Aktien, Anleihen, Fonds: Die Anlagetipps der Woche

von Anton Riedl, Frank Doll und Sebastian Kirsch

Die Dividende von Hochtief wurde bereits stark erhöht, doch der spanische Konzern ACS soll den Kurs jetzt noch weiter treiben. Aktien, Anleihen und Fonds für die private Geldanlage.

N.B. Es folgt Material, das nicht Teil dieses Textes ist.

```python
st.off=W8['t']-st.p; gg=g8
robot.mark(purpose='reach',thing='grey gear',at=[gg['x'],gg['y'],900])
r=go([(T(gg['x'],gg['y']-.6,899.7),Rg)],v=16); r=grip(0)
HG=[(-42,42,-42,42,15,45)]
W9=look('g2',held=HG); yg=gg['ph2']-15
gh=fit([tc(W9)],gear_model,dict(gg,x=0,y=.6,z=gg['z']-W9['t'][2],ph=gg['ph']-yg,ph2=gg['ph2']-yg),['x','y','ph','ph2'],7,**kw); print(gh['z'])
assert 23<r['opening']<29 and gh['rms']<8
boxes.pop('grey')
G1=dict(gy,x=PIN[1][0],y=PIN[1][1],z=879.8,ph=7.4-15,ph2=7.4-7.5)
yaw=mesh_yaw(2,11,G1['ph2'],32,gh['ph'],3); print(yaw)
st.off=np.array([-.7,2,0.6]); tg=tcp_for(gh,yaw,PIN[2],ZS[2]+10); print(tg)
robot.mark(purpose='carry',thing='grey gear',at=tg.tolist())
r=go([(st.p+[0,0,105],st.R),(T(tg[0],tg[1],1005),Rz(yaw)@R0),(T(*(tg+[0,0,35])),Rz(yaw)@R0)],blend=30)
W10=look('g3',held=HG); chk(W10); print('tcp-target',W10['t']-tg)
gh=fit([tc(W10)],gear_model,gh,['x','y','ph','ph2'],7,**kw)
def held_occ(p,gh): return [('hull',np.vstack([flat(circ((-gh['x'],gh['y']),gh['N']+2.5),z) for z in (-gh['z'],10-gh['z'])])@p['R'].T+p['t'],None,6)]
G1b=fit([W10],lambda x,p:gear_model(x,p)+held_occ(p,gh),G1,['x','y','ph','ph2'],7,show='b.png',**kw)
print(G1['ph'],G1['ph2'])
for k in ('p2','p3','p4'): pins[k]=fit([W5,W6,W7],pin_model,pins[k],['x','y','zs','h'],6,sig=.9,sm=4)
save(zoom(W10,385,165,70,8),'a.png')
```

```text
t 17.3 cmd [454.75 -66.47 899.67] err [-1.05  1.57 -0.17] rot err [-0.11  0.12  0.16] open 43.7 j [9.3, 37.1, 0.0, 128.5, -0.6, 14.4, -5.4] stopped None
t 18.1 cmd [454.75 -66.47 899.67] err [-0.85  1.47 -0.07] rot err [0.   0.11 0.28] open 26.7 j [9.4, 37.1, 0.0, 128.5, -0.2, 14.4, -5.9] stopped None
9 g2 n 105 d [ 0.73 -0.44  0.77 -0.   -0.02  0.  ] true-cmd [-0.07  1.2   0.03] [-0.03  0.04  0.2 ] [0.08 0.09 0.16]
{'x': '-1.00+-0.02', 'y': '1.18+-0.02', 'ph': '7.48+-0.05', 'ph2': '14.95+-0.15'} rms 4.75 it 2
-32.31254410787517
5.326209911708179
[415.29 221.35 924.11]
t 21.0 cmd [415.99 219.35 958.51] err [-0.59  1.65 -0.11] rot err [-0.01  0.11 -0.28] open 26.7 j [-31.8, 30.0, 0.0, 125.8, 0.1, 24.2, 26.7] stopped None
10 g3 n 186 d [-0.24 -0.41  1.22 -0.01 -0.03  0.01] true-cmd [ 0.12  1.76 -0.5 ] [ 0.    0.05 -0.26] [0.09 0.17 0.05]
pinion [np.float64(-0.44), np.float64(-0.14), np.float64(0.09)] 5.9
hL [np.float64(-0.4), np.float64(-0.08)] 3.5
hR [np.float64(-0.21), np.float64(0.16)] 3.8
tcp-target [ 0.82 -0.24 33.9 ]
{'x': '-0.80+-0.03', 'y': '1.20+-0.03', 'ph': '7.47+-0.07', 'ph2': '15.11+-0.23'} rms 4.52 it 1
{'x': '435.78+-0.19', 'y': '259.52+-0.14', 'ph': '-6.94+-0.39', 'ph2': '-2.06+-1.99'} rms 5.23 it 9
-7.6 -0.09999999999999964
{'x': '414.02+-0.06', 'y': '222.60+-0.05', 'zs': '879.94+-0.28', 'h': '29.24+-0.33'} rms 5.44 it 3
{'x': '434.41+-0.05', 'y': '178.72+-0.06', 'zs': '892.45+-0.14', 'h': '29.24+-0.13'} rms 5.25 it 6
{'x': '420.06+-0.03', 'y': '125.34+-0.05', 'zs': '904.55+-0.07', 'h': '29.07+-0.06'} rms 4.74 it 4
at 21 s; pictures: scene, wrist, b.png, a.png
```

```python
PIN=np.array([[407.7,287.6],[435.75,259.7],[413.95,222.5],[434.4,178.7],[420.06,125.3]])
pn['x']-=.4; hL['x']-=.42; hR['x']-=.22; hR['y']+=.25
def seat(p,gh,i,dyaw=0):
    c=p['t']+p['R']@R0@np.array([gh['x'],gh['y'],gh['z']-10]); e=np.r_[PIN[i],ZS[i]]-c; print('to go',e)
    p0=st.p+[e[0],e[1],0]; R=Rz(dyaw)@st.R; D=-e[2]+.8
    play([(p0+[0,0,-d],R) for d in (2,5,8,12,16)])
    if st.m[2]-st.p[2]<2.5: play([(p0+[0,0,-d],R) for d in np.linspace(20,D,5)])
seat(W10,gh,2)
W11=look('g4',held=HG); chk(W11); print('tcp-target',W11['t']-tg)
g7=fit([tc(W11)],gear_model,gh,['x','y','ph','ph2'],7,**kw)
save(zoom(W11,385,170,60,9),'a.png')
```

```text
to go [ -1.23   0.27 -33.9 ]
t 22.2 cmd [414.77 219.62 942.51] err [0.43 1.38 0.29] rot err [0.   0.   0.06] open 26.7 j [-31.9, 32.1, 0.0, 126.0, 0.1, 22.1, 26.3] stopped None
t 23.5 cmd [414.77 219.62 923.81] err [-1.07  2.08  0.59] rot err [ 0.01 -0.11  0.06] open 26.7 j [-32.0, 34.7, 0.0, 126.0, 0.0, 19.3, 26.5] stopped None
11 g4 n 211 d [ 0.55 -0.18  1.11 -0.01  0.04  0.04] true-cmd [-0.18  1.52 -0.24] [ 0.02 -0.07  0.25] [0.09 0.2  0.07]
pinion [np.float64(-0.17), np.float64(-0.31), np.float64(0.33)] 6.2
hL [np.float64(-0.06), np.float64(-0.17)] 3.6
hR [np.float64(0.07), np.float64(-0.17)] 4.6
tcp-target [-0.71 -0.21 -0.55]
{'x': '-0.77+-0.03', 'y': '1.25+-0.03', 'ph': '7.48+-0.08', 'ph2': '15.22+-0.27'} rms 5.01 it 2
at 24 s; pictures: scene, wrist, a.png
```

Aktientipp: Hochtief - Mehr Kursgewinn mit Großaktionär ACS

Hochtief meint es gut mit seinen Aktionären: Weil im abgelaufenen Geschäftsjahr der Nettogewinn um 46 Prozent auf 252 Millionen Euro gestiegen ist und für den Verkauf einer asiatischen Tochtergesellschaft ein dreistelliger Millionenerlös hereinkam, wird die Dividende um ein Viertel auf 1,90 Euro je Anteil erhöht. Das wären beim aktuellen Kurs schon 2,7 Prozent. Doch dabei dürfte es nicht bleiben. Der spanische Bau- und Infrastrukturkonzern ACS sollte den Kurs treiben.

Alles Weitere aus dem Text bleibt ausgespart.